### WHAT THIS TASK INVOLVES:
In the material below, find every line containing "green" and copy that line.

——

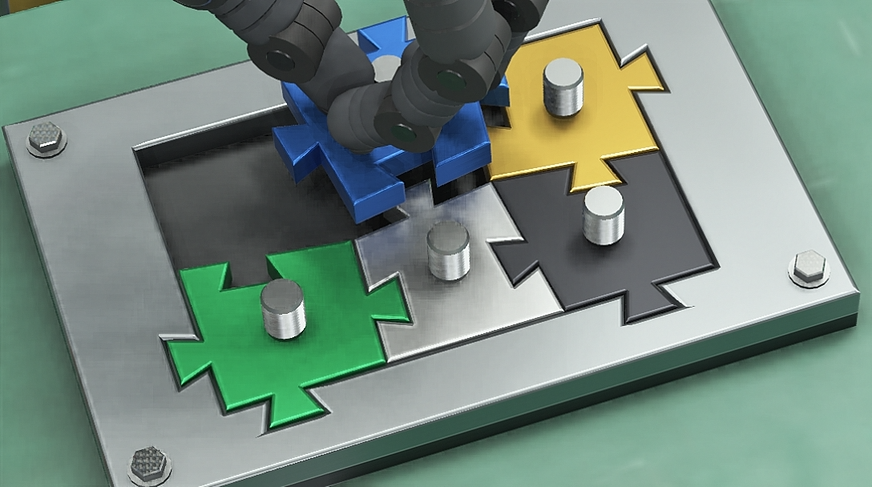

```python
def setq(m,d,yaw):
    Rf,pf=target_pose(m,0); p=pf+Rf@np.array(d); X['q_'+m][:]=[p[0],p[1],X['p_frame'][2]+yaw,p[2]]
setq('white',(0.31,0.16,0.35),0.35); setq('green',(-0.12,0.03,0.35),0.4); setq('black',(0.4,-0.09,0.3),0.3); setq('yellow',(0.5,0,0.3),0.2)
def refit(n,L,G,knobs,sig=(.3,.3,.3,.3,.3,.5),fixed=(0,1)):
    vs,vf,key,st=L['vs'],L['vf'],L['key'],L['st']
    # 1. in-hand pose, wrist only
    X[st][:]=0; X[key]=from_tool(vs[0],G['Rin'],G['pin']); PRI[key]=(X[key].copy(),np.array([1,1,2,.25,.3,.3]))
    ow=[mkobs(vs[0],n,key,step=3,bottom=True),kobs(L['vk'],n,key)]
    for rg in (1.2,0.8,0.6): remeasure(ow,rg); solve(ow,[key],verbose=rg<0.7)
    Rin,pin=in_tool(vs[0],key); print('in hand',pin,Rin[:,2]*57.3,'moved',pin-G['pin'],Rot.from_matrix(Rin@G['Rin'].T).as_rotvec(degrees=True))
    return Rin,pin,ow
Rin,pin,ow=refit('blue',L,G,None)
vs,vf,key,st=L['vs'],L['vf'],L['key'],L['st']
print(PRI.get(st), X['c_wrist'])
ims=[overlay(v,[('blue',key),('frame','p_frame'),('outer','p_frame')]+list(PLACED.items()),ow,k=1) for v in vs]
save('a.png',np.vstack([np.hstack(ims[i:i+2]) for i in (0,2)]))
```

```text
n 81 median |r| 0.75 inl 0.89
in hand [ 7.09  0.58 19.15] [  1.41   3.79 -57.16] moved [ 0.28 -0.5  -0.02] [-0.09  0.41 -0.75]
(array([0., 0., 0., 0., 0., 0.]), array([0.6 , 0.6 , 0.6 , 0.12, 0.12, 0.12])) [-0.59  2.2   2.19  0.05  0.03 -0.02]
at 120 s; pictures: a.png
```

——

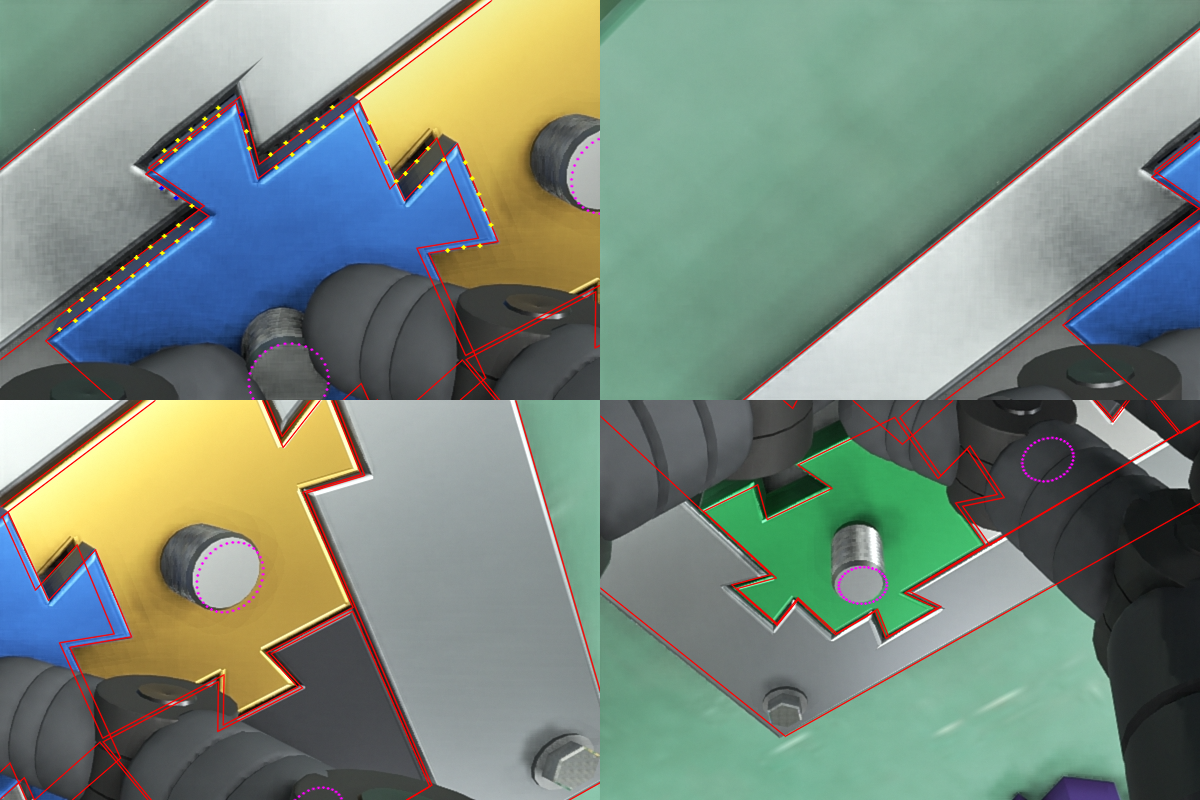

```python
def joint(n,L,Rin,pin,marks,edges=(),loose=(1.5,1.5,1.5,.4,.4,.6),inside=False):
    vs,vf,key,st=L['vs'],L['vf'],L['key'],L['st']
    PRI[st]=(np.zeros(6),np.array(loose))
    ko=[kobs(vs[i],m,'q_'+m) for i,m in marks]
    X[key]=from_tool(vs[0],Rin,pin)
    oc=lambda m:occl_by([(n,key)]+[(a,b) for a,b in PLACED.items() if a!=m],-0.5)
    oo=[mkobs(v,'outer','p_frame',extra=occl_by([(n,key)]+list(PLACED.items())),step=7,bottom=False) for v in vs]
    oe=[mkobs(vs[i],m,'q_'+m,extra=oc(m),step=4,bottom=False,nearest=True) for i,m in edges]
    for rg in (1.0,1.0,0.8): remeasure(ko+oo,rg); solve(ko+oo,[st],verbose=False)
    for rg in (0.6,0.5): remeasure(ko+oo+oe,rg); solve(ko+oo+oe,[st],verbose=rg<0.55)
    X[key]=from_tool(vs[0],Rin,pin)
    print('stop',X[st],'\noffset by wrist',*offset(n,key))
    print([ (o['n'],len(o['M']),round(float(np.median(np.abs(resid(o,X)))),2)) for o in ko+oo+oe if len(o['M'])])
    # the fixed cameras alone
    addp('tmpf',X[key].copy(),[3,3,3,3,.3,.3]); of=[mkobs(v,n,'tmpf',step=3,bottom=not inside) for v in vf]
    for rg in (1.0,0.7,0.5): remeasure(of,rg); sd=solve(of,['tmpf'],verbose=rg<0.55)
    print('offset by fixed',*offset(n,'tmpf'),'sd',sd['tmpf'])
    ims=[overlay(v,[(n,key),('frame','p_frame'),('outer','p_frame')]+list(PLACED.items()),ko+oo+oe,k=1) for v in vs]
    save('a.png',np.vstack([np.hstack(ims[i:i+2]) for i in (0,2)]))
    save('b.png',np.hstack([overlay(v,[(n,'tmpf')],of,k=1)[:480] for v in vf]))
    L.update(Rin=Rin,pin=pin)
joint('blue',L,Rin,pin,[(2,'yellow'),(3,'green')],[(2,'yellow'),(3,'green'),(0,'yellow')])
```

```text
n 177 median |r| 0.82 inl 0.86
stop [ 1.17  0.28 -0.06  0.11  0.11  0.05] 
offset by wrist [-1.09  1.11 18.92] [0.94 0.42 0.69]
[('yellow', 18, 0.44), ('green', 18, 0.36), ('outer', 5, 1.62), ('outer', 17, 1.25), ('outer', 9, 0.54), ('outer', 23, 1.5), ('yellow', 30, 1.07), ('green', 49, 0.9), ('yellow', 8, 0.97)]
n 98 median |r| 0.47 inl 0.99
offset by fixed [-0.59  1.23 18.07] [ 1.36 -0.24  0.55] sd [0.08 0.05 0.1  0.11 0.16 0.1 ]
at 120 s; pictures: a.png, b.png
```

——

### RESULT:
setq('white',(0.31,0.16,0.35),0.35); setq('green',(-0.12,0.03,0.35),0.4); setq('black',(0.4,-0.09,0.3),0.3); setq('yellow',(0.5,0,0.3),0.2)
joint('blue',L,Rin,pin,[(2,'yellow'),(3,'green')],[(2,'yellow'),(3,'green'),(0,'yellow')])
[('yellow', 18, 0.44), ('green', 18, 0.36), ('outer', 5, 1.62), ('outer', 17, 1.25), ('outer', 9, 0.54), ('outer', 23, 1.5), ('yellow', 30, 1.07), ('green', 49, 0.9), ('yellow', 8, 0.97)]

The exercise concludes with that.